Immigration to Corsica dropped to almost nothing in the late 1750s as a consequence of war and its attendant uncertainties, but it would rebound at the end of the decade and continue to rise thereafter. The community in Ajaccio began to come into its own in the 1760s, spurred by the restoration of peace, political realignment, and Theodore’s active efforts to “poach” Jews from Tuscany. Their presence would not come without controversy either domestically or abroad, and Theodore’s refusal to bend before the threats and blandishments of the Church on this matter would lead to a breach with Rome. It cannot be denied, however, that there were real economic dividends, as the 1760s saw the establishment of coral-working workshops in Ajaccio - perhaps the country’s first real manufacturing sector - and the establishment of ties with the Sephardic banking community which would provide the Corsican government with greater access to capital.[3]
Footnotes
[1] In 1515, the Protectors of the Casa di San Giorgio (the Genoese state bank, which at that time controlled Corsica) wrote a letter to their officials in Corsica requesting that a Jewish physician named Jacob be permitted to live in Corsica along with his family in order to practice medicine. This is the only known evidence of Jewish habitation on Corsica prior to the 18th century. Whether Jacob actually did move to Corsica is unclear, as is his ultimate fate; he is not mentioned again in extant sources.
[2] Not necessarily by choice. Jews faced severe restrictions on land ownership throughout much of Europe.
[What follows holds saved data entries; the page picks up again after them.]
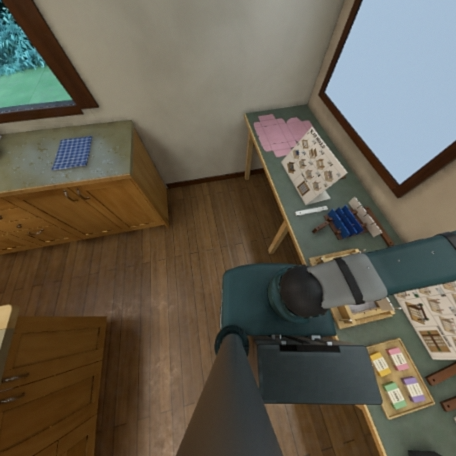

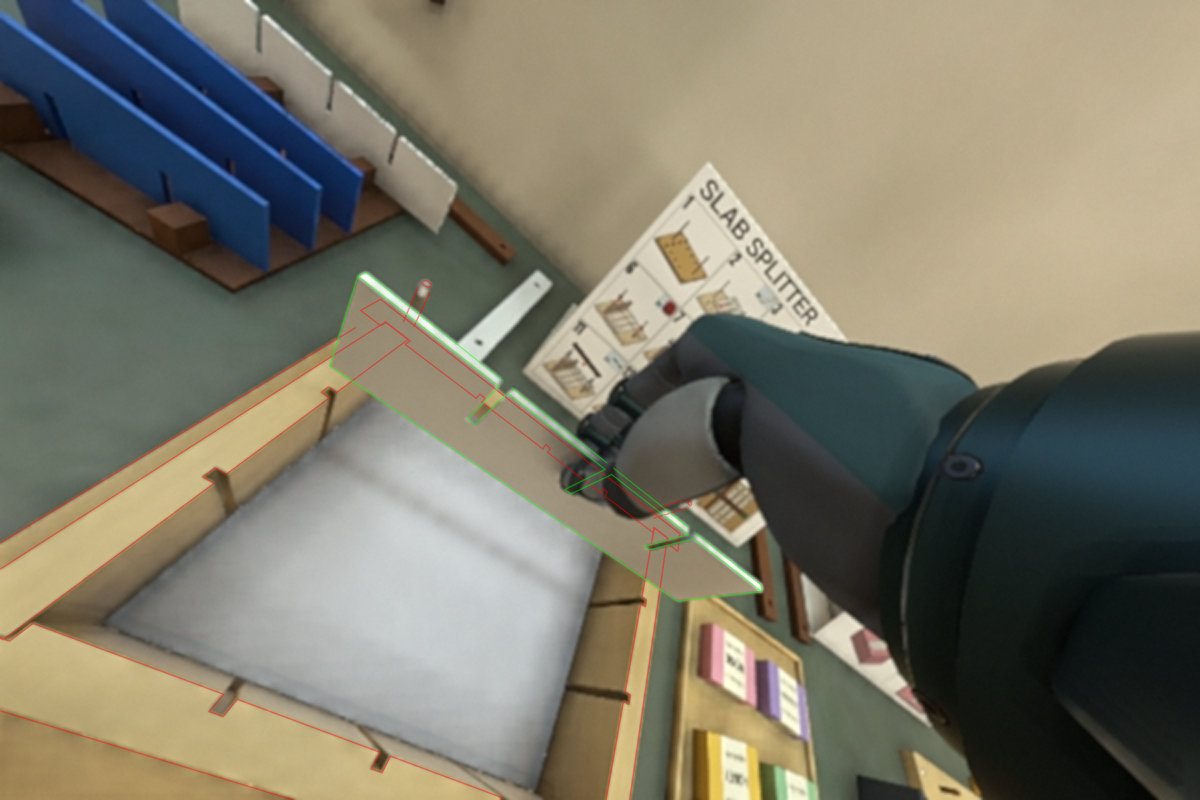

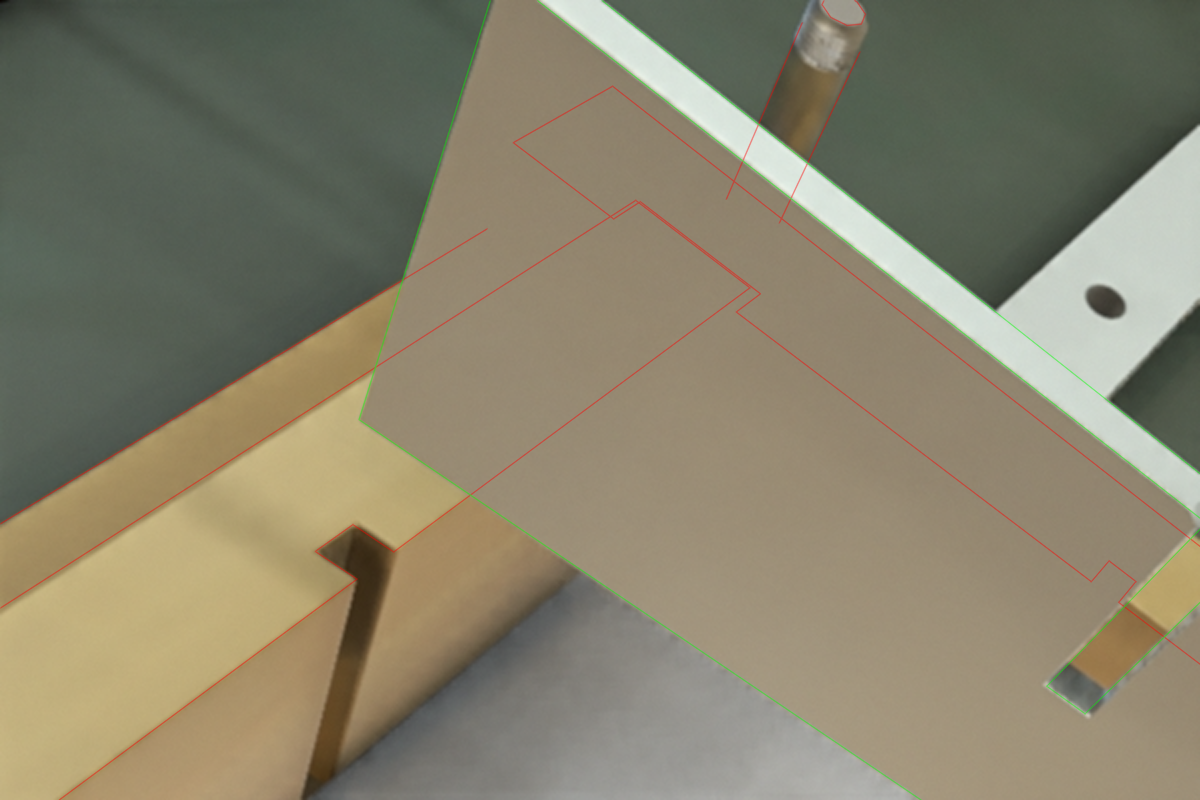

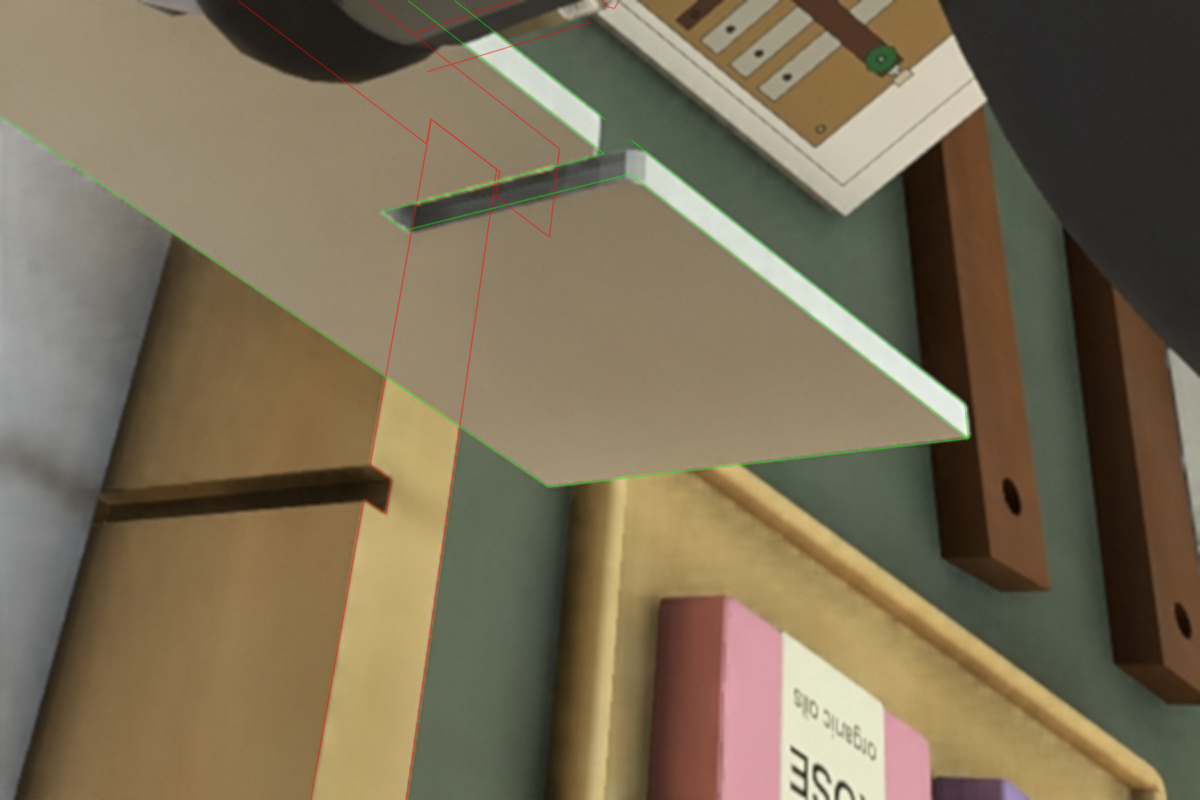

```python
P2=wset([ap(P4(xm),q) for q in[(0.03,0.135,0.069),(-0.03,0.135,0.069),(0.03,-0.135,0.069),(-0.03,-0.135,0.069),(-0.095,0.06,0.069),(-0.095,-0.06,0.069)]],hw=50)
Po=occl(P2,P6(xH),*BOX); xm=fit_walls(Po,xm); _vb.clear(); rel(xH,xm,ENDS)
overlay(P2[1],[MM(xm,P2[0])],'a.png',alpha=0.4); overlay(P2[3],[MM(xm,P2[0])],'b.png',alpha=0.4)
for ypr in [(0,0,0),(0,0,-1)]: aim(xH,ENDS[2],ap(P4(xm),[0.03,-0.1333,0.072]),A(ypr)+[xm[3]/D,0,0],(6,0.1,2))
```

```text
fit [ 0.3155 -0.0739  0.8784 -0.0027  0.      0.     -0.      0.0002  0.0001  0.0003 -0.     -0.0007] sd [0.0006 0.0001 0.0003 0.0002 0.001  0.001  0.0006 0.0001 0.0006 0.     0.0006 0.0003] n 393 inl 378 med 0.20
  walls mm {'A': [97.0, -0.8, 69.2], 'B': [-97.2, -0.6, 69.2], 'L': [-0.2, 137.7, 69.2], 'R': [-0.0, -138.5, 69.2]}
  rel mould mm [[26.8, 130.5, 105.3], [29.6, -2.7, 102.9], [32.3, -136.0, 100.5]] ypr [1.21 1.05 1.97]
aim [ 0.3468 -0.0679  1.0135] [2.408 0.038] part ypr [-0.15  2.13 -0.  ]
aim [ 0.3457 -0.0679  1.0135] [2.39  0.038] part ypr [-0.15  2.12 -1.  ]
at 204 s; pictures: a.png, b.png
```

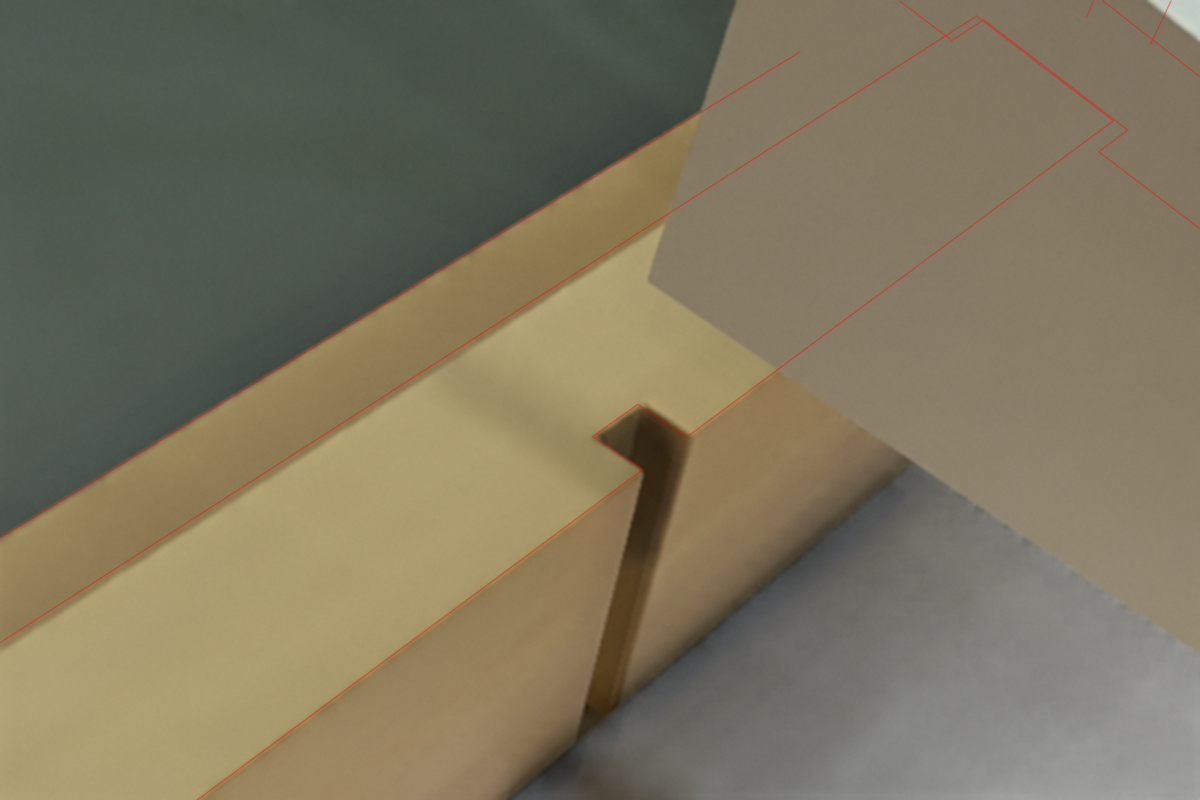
[3] Corsica’s early dependence on Jewish capital was a consequence of the poverty of the country. Whereas Britain and France could (and did) cover expenses by borrowing money from their merchants and nobles, Corsica did not have a capital-rich native class which could lend to the government in this manner, nor did its government have the reputation or political leverage to get very favorable interest rates in foreign debt markets.
Timeline Notes
[A] Freha was a real person. She apparently received a full religious education, very unusual for her gender, and from an early age acquired a reputation for learning and poetic talent. From the Late Medieval period until modern times, her poems are the only sacred poems by a Maghrebi Jewish woman which we know of. Apparently she also wrote prose in her short career, although these works are no longer extant. Unfortunately her true potential will never be known. In 1756, when Freha was probably still in her 20s, Tunisia was wracked by civil war and Tunis was sacked by marauding Algerian soldiers. Unlike the 1752 sack in which the non-Muslim population was merely robbed, the 1756 Algerian sack saw widespread rape and murder. Thousands were killed. Avraham and his sons fled the city, but for unknown reasons Freha did not join them. When the mayhem had subsided Avraham returned to Tunis, but his daughter was nowhere to be found and was never seen again. Avraham built a synagogue in her memory where their old family house had been, and it became a place of pilgrimage for the Jewish women of Tunis. ITTL, her family emigrates to Corsica following the sack of 1752 and Freha enjoys the bright career that might have been hers had she not met an early and violent end.